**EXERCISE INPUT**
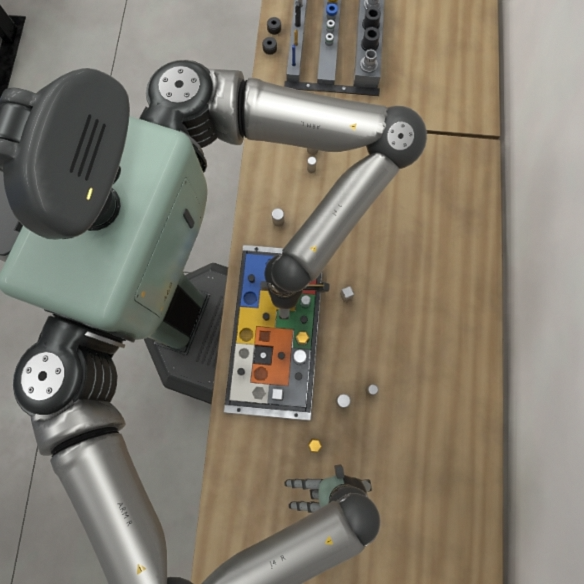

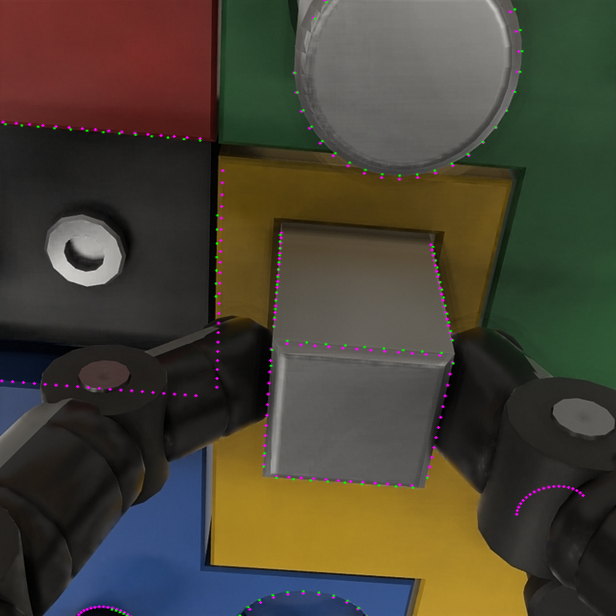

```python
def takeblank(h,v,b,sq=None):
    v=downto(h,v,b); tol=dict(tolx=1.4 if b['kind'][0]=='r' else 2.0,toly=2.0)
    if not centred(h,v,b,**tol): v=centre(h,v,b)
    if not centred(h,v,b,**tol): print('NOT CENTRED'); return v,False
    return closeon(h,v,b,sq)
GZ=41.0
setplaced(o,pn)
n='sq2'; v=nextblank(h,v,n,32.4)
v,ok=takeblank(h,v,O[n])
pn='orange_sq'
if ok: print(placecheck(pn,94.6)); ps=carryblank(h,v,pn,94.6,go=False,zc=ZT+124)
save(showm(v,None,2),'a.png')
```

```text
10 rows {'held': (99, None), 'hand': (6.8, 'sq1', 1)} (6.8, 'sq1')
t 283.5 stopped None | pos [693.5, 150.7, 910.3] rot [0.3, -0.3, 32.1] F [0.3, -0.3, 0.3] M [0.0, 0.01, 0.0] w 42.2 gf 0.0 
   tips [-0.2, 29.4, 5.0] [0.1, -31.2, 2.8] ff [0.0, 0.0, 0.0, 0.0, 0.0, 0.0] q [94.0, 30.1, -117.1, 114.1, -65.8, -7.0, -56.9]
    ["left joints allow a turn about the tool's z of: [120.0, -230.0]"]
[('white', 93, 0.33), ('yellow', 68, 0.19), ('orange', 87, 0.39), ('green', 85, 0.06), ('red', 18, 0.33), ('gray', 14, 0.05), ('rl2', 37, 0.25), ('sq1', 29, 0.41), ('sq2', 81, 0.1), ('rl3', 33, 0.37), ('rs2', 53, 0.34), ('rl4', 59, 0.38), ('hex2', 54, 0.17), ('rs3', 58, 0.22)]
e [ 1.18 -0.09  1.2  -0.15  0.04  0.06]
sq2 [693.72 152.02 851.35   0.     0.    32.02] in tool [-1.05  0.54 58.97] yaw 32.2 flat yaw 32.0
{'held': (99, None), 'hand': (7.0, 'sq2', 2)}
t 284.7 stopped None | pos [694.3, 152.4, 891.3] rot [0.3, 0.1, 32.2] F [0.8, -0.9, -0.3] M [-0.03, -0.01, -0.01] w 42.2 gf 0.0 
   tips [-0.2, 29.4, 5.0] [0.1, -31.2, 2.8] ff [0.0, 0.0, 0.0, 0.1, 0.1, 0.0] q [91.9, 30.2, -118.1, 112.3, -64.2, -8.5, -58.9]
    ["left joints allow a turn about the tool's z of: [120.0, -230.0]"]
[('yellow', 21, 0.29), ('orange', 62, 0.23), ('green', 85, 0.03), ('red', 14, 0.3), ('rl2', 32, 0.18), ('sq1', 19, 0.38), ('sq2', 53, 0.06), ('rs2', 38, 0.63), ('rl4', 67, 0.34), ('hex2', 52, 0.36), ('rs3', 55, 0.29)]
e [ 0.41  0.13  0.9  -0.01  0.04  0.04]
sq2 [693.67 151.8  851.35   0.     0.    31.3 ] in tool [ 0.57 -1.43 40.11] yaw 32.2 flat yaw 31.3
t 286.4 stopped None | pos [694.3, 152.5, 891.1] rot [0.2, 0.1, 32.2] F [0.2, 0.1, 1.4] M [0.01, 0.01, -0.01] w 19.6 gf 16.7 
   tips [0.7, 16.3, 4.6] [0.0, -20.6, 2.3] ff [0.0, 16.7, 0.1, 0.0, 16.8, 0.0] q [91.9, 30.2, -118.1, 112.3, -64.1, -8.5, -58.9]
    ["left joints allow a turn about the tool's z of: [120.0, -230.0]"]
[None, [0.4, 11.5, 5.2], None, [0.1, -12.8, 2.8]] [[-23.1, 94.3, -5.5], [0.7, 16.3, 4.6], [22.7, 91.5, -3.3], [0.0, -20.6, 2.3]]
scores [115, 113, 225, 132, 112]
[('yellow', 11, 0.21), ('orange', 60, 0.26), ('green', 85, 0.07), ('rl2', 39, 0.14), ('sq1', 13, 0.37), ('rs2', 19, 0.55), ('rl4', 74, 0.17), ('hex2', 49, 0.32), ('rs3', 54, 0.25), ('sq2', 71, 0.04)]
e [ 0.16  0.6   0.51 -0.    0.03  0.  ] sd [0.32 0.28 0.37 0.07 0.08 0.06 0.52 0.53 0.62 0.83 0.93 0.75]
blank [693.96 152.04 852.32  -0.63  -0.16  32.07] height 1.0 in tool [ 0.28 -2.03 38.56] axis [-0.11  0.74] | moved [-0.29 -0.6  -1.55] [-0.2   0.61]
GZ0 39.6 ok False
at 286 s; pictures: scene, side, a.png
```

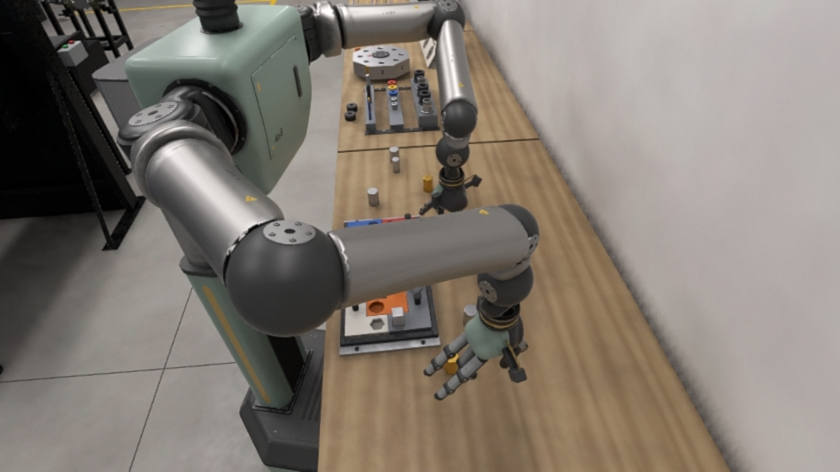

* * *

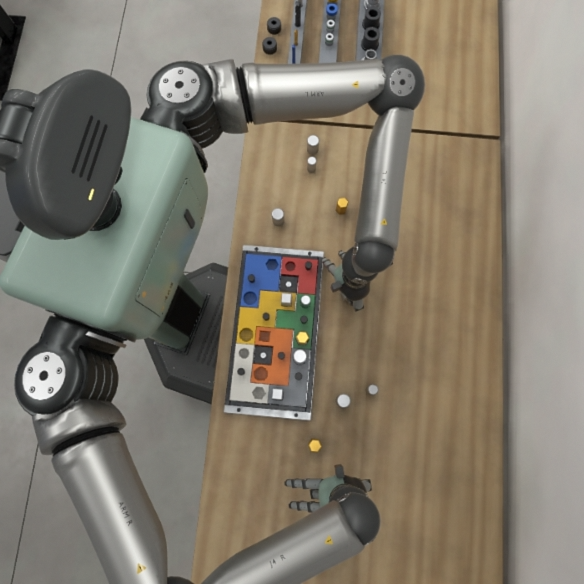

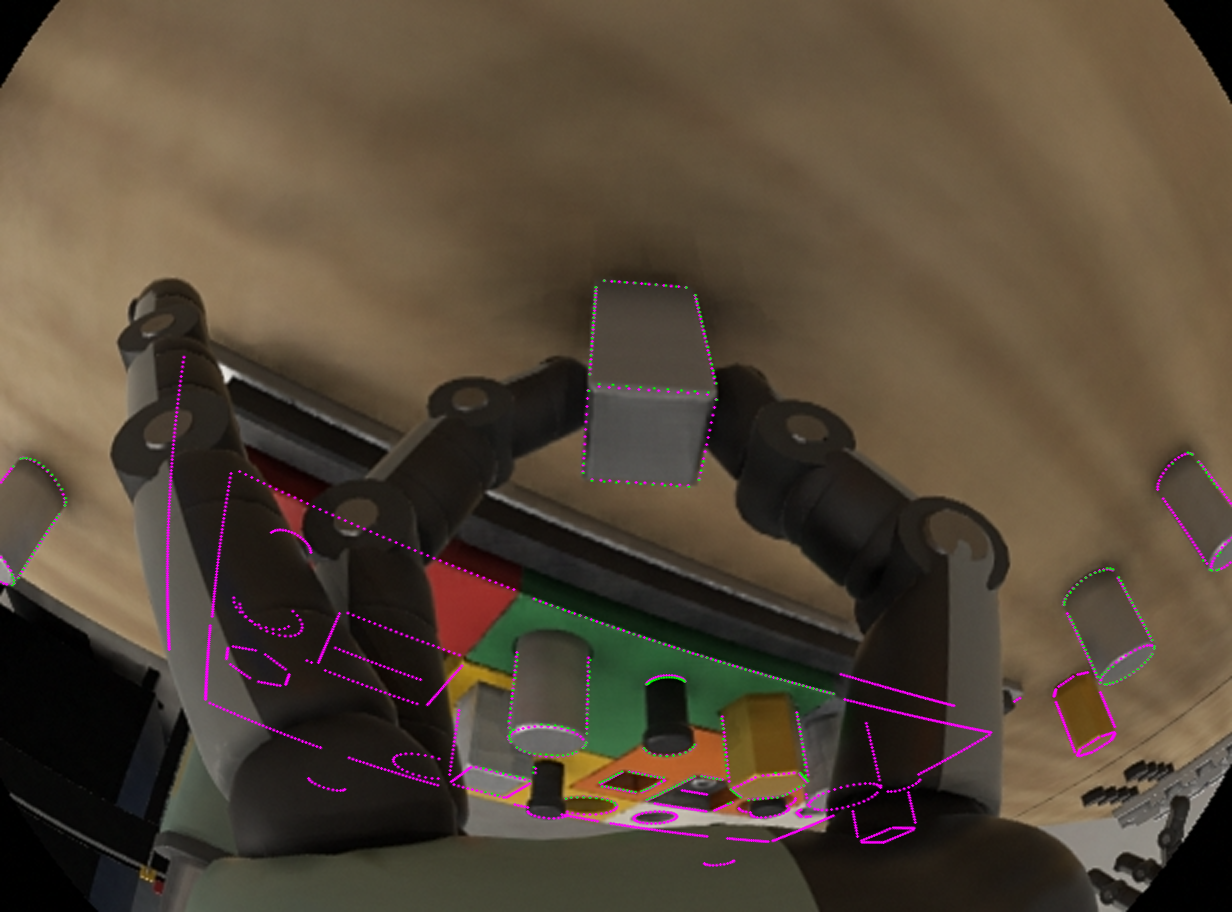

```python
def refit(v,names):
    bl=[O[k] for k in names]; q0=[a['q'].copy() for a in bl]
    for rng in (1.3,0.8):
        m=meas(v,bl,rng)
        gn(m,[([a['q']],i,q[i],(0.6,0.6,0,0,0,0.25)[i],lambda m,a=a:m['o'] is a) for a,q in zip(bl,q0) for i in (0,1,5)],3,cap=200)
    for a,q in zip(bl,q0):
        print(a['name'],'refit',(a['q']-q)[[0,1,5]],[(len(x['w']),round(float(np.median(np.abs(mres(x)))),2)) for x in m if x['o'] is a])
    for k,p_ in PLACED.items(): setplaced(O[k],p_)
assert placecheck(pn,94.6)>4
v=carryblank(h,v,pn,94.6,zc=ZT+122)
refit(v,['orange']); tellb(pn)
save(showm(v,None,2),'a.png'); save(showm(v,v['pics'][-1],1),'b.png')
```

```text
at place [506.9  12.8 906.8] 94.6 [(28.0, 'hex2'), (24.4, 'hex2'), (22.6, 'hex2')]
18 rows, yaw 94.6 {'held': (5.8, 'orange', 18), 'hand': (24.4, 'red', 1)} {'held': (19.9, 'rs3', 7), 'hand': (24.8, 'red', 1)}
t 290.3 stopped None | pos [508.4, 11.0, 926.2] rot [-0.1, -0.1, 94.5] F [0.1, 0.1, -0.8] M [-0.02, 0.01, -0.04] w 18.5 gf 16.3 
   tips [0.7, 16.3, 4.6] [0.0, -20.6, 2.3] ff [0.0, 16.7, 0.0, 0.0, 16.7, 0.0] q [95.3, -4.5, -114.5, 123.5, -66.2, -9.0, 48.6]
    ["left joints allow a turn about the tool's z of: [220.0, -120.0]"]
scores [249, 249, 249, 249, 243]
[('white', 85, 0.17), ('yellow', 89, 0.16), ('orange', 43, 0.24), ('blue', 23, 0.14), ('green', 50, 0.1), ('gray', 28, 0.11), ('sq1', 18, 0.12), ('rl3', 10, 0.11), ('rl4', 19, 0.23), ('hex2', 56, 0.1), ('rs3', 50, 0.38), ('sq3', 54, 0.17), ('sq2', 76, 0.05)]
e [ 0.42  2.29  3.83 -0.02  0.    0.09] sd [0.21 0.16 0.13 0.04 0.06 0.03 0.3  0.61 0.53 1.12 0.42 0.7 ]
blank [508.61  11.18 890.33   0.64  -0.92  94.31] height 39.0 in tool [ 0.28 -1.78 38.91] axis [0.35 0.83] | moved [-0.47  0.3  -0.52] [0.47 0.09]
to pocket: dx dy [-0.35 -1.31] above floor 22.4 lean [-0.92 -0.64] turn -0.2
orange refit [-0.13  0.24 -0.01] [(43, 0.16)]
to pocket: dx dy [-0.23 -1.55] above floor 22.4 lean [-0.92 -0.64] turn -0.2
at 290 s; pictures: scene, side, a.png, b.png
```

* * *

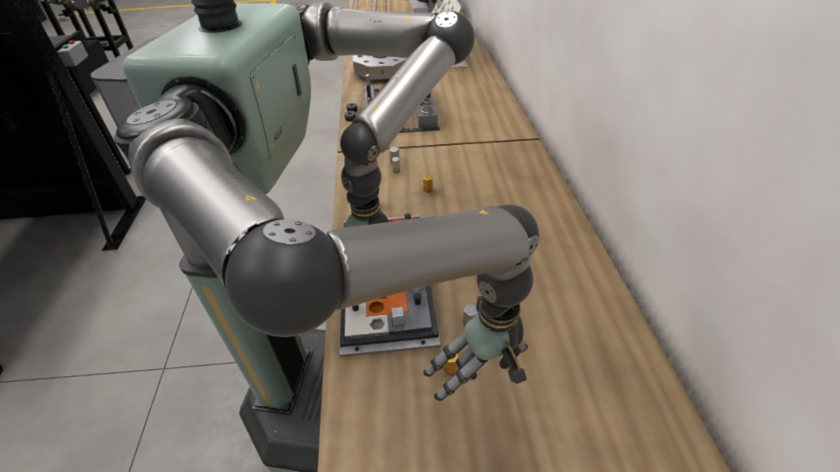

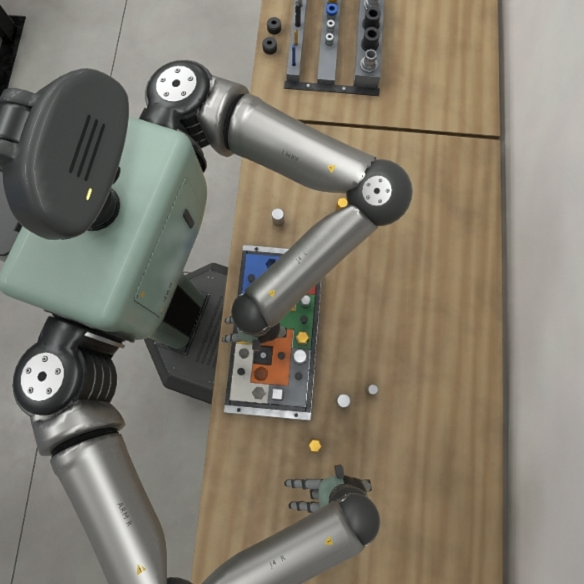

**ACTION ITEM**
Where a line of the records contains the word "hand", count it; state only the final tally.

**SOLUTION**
3